Les réglementations actuelles transforment le marché du ravalement. Il ne s’agit plus seulement de propreté visuelle, mais d’une obligation d’isolation dès lors que vous traitez plus de 50 % de la surface de la paroi. Cette mesure force la revalorisation du bien avant que les interdictions de louer liées au DPE ne viennent pénaliser les propriétaires non préparés.
La TVA à taux réduit : un gain immédiat
Le propriétaire d’une résidence principale achevée depuis plus de deux ans bénéficie d’un avantage de taux. Pour un ravalement simple, la TVA est de 10 % au lieu de 20 %. Si les travaux permettent une amélioration de la performance énergétique, le taux chute à 5,5 %. Cette réduction s’applique directement sur la facture de l’entreprise et ne nécessite aucune démarche spécifique auprès des impôts, hormis la signature d’une attestation simplifiée fournie par l’artisan.
Le cas particulier du ravalement en copropriété
En appartement, le ravalement est une décision collective votée en assemblée générale. La gestion fiscale dépend de votre situation et de la structure des appels de fonds.
Déclaration des appels de charges
Pour les bailleurs, les provisions pour charges de copropriété payées au syndic sont déductibles globalement l’année de leur versement (ligne 229 de la déclaration 2044). L’année suivante, une régularisation intervient (ligne 230) pour distinguer les charges récupérables sur le locataire, les charges non déductibles et les travaux. Le syndic fournit un relevé annuel d’aide à la déclaration qui ventile précisément la part du ravalement déductible.
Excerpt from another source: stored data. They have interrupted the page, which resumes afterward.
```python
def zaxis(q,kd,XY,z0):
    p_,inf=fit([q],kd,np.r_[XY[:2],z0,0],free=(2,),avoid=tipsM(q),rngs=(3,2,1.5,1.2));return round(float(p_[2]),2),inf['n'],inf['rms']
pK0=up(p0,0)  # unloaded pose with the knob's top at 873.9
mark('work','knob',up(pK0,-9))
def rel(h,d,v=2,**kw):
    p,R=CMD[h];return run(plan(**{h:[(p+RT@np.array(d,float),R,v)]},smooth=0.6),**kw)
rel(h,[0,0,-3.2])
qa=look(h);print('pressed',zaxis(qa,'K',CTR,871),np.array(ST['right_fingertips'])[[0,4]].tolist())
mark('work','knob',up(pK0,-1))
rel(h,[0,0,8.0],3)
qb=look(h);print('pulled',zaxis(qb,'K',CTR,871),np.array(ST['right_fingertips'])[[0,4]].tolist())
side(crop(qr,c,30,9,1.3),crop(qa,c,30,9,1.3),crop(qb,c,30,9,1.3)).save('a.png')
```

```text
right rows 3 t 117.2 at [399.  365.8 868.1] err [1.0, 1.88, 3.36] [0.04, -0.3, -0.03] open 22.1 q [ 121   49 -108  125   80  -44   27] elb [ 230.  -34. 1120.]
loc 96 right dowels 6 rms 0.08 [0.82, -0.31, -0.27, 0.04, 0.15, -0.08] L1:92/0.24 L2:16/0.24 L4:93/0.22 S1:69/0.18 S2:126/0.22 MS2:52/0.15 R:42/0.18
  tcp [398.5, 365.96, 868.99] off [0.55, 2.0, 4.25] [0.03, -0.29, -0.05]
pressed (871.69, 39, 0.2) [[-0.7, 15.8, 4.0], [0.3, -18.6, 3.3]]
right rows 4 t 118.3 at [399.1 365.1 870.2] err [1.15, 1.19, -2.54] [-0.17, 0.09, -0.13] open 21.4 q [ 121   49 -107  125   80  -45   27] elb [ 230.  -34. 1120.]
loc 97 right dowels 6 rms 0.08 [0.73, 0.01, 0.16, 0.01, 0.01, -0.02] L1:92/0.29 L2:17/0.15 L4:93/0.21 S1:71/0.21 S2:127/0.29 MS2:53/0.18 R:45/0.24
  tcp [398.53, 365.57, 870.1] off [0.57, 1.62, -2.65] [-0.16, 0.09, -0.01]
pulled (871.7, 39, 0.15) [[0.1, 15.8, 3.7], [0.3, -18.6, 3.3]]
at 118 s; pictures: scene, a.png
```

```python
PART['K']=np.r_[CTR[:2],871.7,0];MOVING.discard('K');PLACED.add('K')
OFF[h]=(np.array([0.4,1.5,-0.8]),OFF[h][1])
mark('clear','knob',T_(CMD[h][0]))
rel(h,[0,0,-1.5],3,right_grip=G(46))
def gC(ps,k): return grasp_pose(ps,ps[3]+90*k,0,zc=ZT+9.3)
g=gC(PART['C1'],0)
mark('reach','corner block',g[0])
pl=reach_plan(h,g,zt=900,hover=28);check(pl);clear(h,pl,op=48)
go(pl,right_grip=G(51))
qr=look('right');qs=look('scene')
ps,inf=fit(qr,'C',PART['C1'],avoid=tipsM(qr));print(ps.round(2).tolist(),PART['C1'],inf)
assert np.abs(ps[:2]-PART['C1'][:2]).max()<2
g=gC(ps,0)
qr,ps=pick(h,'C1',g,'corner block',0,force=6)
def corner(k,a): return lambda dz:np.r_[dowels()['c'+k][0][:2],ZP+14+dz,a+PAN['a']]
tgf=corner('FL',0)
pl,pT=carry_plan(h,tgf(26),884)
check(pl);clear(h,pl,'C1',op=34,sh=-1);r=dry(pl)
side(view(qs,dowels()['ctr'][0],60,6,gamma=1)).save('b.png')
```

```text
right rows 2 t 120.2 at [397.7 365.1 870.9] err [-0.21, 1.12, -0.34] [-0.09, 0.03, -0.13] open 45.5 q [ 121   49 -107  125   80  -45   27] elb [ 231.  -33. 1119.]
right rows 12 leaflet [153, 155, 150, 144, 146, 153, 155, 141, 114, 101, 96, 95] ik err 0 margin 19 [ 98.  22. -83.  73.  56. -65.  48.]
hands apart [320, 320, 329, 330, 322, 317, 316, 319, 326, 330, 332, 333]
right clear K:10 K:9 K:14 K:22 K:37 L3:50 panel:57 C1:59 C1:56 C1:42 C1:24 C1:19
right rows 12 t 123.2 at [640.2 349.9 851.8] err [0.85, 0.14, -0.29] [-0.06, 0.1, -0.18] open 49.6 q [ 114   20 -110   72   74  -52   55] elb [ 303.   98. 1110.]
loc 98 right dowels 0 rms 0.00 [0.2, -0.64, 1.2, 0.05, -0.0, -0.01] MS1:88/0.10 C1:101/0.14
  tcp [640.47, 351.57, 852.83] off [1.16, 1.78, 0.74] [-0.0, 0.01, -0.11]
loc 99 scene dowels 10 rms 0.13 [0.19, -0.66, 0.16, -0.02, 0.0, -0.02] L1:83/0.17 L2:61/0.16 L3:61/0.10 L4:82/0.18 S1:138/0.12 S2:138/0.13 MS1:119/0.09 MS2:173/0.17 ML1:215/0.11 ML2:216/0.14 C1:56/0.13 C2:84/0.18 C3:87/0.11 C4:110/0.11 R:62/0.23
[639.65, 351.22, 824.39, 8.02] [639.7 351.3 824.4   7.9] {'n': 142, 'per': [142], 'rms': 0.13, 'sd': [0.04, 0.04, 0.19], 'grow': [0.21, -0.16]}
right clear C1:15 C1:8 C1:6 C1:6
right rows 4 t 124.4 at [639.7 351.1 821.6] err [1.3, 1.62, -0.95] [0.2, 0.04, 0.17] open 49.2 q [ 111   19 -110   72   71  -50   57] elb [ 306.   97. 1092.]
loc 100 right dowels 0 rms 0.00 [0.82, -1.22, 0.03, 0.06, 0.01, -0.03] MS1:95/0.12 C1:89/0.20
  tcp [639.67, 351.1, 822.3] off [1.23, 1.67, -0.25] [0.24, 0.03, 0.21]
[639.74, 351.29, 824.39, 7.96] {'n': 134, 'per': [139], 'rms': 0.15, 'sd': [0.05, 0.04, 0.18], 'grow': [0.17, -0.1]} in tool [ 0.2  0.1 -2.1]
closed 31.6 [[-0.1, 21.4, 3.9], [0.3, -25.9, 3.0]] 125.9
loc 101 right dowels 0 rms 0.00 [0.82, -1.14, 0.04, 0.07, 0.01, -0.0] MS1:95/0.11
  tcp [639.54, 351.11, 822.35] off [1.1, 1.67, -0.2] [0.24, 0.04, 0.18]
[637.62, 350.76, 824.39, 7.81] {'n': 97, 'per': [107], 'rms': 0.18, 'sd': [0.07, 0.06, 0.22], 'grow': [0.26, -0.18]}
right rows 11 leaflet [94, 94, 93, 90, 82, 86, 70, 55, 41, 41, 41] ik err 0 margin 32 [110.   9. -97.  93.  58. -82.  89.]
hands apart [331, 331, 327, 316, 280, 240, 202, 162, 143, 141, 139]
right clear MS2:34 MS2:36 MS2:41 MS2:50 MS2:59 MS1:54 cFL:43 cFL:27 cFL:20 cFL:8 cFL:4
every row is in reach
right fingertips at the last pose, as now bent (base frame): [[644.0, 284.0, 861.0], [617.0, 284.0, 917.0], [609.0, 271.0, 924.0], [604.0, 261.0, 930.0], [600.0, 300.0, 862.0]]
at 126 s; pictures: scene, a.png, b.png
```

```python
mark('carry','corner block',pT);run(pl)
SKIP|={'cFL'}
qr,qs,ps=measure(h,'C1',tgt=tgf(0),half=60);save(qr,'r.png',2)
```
Justificatifs et calendrier
Déclarez les sommes au titre de l’année où elles ont été réellement versées au syndic, et non l’année de réalisation des travaux. En cas de contrôle, les appels de fonds et le décompte annuel de la copropriété constituent les preuves nécessaires auprès de l’administration fiscale.
Synthèse des dispositifs et conditions d’éligibilité
Voici un récapitulatif des avantages fiscaux et aides selon la nature de votre projet :
| Situation du propriétaire | Type de travaux | Avantage fiscal / Aide | Condition principale |
|---|---|---|---|
| Bailleur (Régime réel) | Entretien / Réparation | Déduction des revenus fonciers | Bien destiné à la location |
| Bailleur (Régime réel) | Isolation (ITE) | Déduction + MaPrimeRénov’ | Gain énergétique prouvé |
| Occupant (Résidence principale) | Ravalement simple | TVA réduite à 10 % | Logement de plus de 2 ans |
| Occupant (Résidence principale) | Isolation (ITE) | MaPrimeRénov’ + TVA 5,5 % | Recours à un artisan RGE |
Les erreurs courantes à éviter lors de votre déclaration
L’erreur principale, souvent fatale en cas de contrôle, est l’absence de mention RGE (Reconnu Garant de l’Environnement) sur les factures pour les travaux d’isolation. Sans ce label, les aides comme MaPrimeRénov’ ou l’éco-PTZ sont refusées, et la TVA à 5,5 % peut être remise en cause.
Une autre confusion concerne le cumul des dispositifs. Un propriétaire bailleur peut déduire le montant des travaux de ses revenus fonciers seulement après avoir soustrait les subventions reçues. Il est interdit de déduire la part des travaux déjà financée par une aide publique. Déclarez donc le montant net restant à votre charge.
Enfin, le ravalement peut être une obligation légale dans certaines communes. Si la mairie vous adresse une injonction, les frais engagés restent déductibles selon les règles habituelles, mais cela confirme le caractère nécessaire de la dépense, facilitant sa qualification en « travaux d’entretien » aux yeux du fisc.